“Virtual Environments for Public Exhibitions or ‘Look Ma, I’m Flying’” by Bolas

  • ©Mark T. Bolas

Conference:


Entry Number: 50

Title:


    Virtual Environments for Public Exhibitions or ‘Look Ma, I’m Flying’

Program Title:


    Tomorrow's Realities

Presenter(s):


Collaborator(s):



Description:


    Visitors to the Virtual Reality Laboratory will get a front-stage and backstage look at virtual reality (VR) by both experiencing and manipulating a VR world. Visitors learn, through hands-on manipulation, that everything in a VR world: lighting, colors, objects, atmospheric effects,
    gravity, collisions, etc. is completely synthetic and can easily be altered. This presentation was designed by Art Technology Group and Fakespace, Inc., and is based on the Virtual Reality Laboratory Exhibit developed by Art Technology Group, the feature of the new exhibit “Imaging, The Tools of Science” at the Chicago Museum of Science and Industry. The VR Laboratory is unique in providing both a highly detailed immersive experience as well as the ability to manipulate the virtual environment itself. The exhibit places a short narrative experience within a laboratory setting where visitors can experiment with the various elements that comprise a virtual reality environment that someone else is in.

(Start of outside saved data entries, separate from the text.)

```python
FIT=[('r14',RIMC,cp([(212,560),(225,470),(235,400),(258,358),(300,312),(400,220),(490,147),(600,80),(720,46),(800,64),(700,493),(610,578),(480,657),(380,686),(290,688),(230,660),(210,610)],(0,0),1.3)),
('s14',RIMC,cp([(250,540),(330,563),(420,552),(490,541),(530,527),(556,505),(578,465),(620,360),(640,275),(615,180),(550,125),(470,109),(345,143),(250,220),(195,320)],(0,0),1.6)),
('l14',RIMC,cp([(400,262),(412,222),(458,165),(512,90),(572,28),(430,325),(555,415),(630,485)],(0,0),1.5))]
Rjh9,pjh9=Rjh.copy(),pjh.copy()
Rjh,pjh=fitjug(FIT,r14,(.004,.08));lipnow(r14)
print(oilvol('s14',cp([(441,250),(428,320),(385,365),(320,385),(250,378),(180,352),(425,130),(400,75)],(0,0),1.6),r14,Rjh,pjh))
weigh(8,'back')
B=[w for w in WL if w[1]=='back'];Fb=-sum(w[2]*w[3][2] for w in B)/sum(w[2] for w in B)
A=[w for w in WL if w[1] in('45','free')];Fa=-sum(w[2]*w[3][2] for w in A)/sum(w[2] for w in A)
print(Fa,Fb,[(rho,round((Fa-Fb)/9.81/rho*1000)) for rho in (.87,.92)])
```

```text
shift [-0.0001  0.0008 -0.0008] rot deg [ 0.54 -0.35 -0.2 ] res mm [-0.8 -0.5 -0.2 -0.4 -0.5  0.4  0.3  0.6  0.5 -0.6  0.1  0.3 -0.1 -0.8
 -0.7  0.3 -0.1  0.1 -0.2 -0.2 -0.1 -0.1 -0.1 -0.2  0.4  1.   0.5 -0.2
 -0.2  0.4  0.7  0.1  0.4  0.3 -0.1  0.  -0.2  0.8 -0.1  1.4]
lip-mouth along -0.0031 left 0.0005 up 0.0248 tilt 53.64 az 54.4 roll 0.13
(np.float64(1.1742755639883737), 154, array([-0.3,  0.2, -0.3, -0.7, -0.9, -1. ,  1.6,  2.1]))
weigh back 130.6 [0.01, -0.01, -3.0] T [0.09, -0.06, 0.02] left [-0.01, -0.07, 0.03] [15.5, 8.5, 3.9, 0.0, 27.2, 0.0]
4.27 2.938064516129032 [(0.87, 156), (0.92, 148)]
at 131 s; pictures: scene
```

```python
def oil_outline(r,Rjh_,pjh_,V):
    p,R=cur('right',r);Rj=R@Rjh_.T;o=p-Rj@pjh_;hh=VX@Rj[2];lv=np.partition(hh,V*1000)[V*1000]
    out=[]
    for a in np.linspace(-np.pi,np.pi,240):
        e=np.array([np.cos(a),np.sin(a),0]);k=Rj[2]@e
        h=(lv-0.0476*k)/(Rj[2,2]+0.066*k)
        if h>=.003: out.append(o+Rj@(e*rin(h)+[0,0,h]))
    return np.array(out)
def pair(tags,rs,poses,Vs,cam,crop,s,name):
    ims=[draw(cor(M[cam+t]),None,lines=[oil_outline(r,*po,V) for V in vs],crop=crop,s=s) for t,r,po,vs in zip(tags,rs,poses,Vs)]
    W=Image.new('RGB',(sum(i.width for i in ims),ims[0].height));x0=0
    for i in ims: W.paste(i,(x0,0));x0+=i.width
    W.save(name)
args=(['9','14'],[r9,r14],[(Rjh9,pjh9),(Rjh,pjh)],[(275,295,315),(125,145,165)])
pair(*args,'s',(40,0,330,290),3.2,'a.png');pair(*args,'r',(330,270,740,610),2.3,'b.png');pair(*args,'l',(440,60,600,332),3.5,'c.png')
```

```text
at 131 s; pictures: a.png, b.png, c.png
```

    The VR Laboratory consists of three stations: an immersion station and two manipulation stations for external participation. The immersion station is a Fakespace BOOM that puts the visitor into the virtual world, while the other two stations are console-type computers that allow visitors to manipulate the world in different ways. The view of the world that is rendered on the immersion station is repeated on a large projection screen above the station and twice again on screens at the manipulation stations. These repetitions allow all of the visitors in the space to observe the virtual environment and how its participants are interacting with it. The external controls provide access to virtual world parameters such as lighting sources, atmospheric effects, physical model parameters, actions, scripts, animations, etc. Visitors learn that everything we take for granted in the real world must be carefully thought out and modeled in a virtual one. The effects of wrongly modeling these factors can create very entertaining situations, such as reversals of gravity or objects passing through each other instead of bouncing.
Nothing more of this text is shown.